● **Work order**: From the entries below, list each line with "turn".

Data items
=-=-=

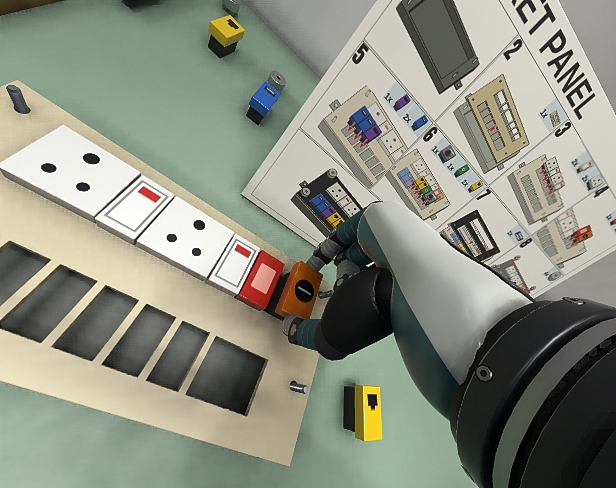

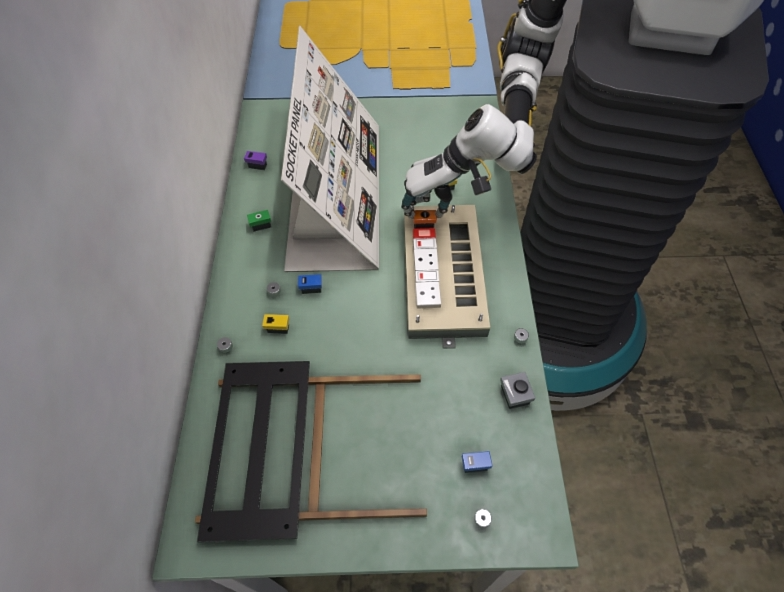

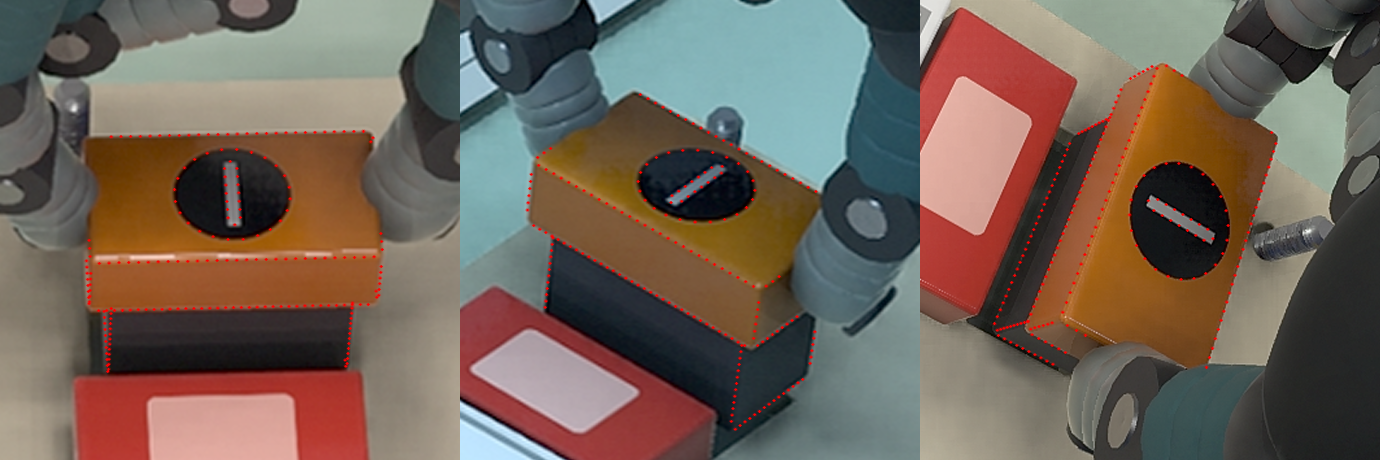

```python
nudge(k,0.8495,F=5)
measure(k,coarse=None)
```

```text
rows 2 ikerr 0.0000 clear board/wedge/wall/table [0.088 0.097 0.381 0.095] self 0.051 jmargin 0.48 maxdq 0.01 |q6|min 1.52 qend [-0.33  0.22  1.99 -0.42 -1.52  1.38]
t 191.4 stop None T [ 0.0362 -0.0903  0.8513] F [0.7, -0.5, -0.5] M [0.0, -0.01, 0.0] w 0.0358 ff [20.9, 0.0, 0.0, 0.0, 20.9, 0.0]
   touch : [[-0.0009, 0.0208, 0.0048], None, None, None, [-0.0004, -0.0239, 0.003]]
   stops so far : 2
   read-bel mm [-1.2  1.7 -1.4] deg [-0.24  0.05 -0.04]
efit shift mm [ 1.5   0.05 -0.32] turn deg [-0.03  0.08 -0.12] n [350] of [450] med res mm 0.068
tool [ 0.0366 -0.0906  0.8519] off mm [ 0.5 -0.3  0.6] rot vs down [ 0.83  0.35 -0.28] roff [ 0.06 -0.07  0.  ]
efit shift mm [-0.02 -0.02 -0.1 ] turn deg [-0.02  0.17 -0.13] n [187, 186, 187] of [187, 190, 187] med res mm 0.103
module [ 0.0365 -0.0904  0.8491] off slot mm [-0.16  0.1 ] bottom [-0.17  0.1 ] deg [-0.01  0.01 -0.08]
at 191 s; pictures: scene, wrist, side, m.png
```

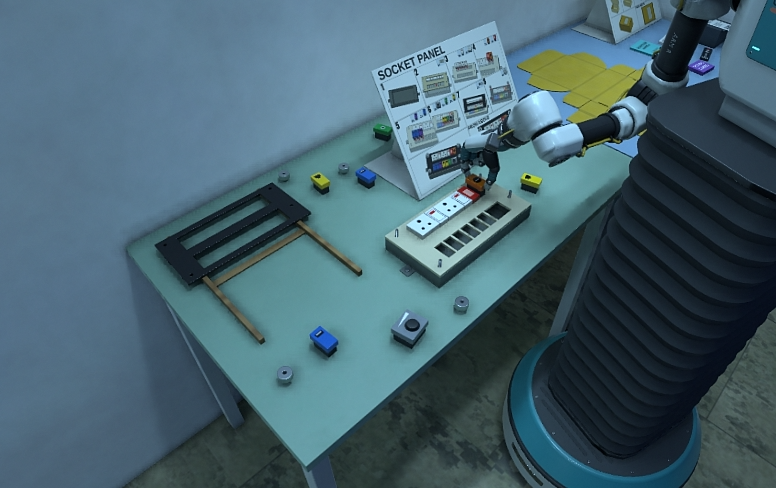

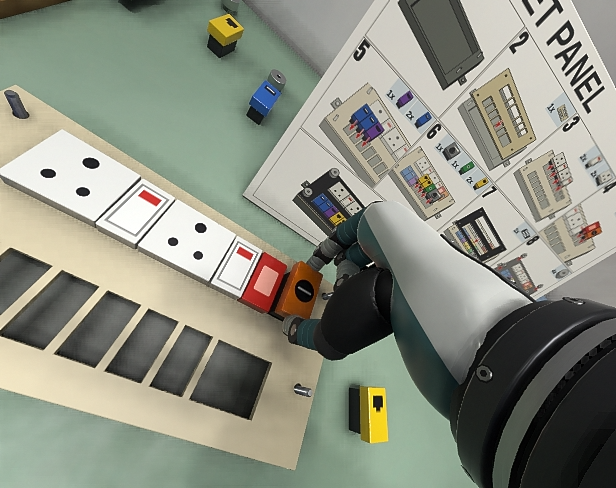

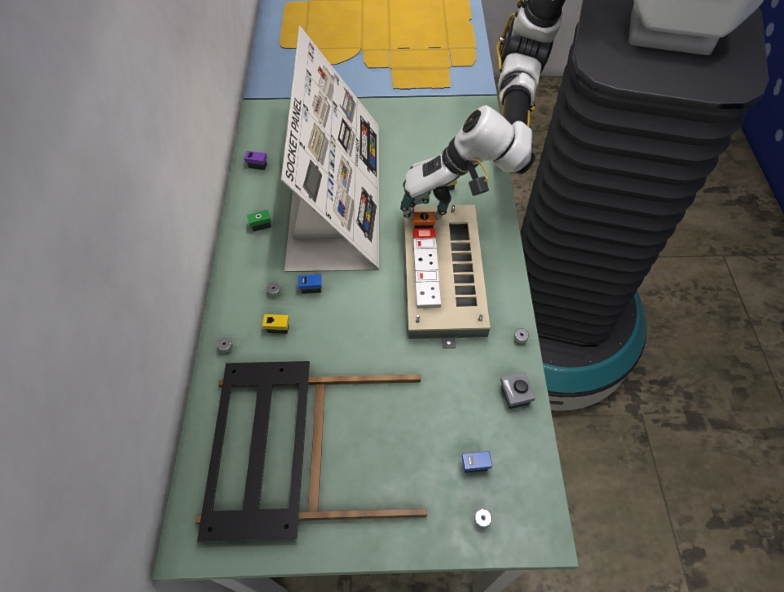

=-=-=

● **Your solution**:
efit shift mm [ 1.5   0.05 -0.32] turn deg [-0.03  0.08 -0.12] n [350] of [450] med res mm 0.068
efit shift mm [-0.02 -0.02 -0.1 ] turn deg [-0.02  0.17 -0.13] n [187, 186, 187] of [187, 190, 187] med res mm 0.103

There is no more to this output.